Ждите нас, мы уже скоро.

  Победил Ксантипп Леверьский. Старшему механику, грузному, коротконогому, большого труда стоило держаться на костлявой неугомонной спине везучего коллеги: лопатки волнами подкатывали к нежным, болезненным местам; механик терпеливо кряхтел, изображая то ужас, то восторг, и неизменно повторял:
  - Давай-давай! Вези-вези! Давай…
  - Вези-вези! – весело кричали, окружившие их, «старшие».
  - Отлично! Отлично! – хлопая в ладоши подбадривал Эд Женьо.
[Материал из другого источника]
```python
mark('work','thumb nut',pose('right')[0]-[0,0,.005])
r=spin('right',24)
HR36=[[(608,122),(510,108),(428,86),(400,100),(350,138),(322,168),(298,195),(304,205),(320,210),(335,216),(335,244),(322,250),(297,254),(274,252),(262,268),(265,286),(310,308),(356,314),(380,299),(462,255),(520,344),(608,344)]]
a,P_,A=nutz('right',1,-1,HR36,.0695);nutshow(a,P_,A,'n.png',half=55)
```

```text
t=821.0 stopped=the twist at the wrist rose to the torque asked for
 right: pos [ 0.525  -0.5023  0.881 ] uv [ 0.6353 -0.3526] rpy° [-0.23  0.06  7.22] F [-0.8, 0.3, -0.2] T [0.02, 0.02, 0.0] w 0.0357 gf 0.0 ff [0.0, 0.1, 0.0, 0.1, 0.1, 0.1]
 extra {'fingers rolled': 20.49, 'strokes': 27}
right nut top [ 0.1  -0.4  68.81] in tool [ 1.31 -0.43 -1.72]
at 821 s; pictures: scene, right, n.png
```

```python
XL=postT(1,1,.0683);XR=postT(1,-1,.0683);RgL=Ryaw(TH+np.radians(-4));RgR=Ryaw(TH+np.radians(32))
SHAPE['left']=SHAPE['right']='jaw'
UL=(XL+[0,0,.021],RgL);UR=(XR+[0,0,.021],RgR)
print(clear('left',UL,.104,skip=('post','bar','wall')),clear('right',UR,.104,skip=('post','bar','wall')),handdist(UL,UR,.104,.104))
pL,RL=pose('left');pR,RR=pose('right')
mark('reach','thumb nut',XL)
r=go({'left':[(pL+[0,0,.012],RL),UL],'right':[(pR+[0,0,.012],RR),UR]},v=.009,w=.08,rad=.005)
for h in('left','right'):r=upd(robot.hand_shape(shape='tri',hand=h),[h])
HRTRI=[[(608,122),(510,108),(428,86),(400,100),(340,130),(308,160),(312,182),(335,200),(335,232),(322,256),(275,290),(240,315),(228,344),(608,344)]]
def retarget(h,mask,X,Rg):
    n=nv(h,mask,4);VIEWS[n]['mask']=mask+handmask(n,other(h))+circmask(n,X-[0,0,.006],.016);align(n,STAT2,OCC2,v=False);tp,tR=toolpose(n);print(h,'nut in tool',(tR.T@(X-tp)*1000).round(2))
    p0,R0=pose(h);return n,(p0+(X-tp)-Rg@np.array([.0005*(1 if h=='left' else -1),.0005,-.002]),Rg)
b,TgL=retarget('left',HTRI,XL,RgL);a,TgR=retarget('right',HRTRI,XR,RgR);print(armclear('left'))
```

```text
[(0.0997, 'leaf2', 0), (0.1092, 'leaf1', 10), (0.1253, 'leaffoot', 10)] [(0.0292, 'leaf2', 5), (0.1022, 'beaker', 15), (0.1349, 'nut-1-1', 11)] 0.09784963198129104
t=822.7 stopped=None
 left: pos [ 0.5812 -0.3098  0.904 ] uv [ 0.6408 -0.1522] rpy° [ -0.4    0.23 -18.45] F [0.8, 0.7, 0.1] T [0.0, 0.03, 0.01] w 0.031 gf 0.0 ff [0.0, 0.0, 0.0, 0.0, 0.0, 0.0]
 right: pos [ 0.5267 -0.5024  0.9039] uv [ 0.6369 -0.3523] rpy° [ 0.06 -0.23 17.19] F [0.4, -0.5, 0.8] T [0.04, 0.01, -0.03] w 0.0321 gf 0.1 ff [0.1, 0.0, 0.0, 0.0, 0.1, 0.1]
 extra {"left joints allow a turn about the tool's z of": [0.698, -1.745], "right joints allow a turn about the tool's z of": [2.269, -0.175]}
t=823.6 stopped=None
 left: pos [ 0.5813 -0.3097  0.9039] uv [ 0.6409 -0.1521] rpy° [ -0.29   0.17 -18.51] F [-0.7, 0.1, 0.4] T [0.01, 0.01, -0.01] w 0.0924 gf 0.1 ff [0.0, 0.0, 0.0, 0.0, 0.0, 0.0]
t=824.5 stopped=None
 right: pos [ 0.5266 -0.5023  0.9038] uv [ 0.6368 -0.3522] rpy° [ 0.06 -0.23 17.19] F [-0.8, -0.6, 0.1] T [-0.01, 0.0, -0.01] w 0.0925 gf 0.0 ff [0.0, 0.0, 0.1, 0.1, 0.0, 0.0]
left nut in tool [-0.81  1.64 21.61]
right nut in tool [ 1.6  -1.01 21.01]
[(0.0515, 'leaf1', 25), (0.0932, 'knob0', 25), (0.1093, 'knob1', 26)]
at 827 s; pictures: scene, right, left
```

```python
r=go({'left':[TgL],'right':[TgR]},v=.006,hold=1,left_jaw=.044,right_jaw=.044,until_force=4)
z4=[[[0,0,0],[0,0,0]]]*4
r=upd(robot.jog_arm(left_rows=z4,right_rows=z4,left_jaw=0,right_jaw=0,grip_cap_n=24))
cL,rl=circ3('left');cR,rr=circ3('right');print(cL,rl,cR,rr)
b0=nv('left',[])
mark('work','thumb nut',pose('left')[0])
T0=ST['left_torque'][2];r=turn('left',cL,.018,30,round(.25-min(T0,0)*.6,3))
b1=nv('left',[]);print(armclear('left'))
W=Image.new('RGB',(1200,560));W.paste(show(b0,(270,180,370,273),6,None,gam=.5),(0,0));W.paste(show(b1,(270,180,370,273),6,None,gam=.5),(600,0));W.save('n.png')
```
  - Ме-ее-ее… ме-ее!.. - голосил Ксантипп, бросая радостные взгляды на капитана. Блеять было не обязательно, но преданный, тонко чувствующий настроение уважаемого начальника, он понимал: капитану это очень, очень нравится.
  Появление Константина осталось незамеченным. Все были на столько пьяны и увлечены происходившим, что злое, подернутое нервной дрожью лицо картографа, еще долго не портило присутствующим настроения. Он прошел к своему столику, но не сел на стул: внимание привлекла мигающая в темноте точка. Иногда  она разгоралась так сильно, что освещала раму и угол картины, что отблескивала на стене свежими масляными красками. Картограф подошел, но не очень близко: уже в трех метрах от мерцающего огонька лицо и уши обжог горячий воздух. Нарисованная на картине чайка становилась выпуклой, брюшко и крылья покрывались пузырями.
  Худой Ксантипп сбиваясь, глотая согласные и кашляя от дыма читал за спиной картографа стих капитана:
  - … историю постиг.
  Для своих родных друзей.
  Открывает он музей.
  Ты не музея – ты души смотритель.
  Друг, товарищ, граф учитель.
  По музею каблуками – топчемся.
  Вечность трогаем руками – молимся…
  Рядом капитан – друг навеки.
  С новым ветром перемен, он пришел
  И своих друзей нашел.
  Что ж обнимемся друзья…
  Ксантипп запнулся, расстроено посмотрел на Эда.
  - Извините капитан Женьо, тут дальше неразборчиво…
  - Жалко, как жалко! – заламывая руки досадовал капитан. – Там дальше самое важное. Я хотел поделиться сокровенным. Все мы здесь люди не случайные. Каждый из нас на своем месте. Если вот, взять живую клетку, разрезать и посмотреть…
  - А можно я скажу? – попросил кто-то из «старших».
  - Ну пожалуйста, - чуть опешив сказал Женьо.
  - Извините, я не мог не сказать! Я много думал об этом… Не сердитесь на мою дерзость, я объясню почему... Мне нужно признаться прежде всего вам!..
  - Ничего-ничего…
  - Благодарю. Вот смотрите – синоптик, уважаемый наш Натан Рикша, это допустим кора. Это если представить, что мы дерево, да? Любимый всеми нами Капитан – его крона. Ксантипп Ревельский – сердцевина. Уважаемы механик – это может быть листья… да листья, в которых создаются маленькие зеленые тельца. Теперь корень, это наверное, будет любимый наш, хранитель памяти и…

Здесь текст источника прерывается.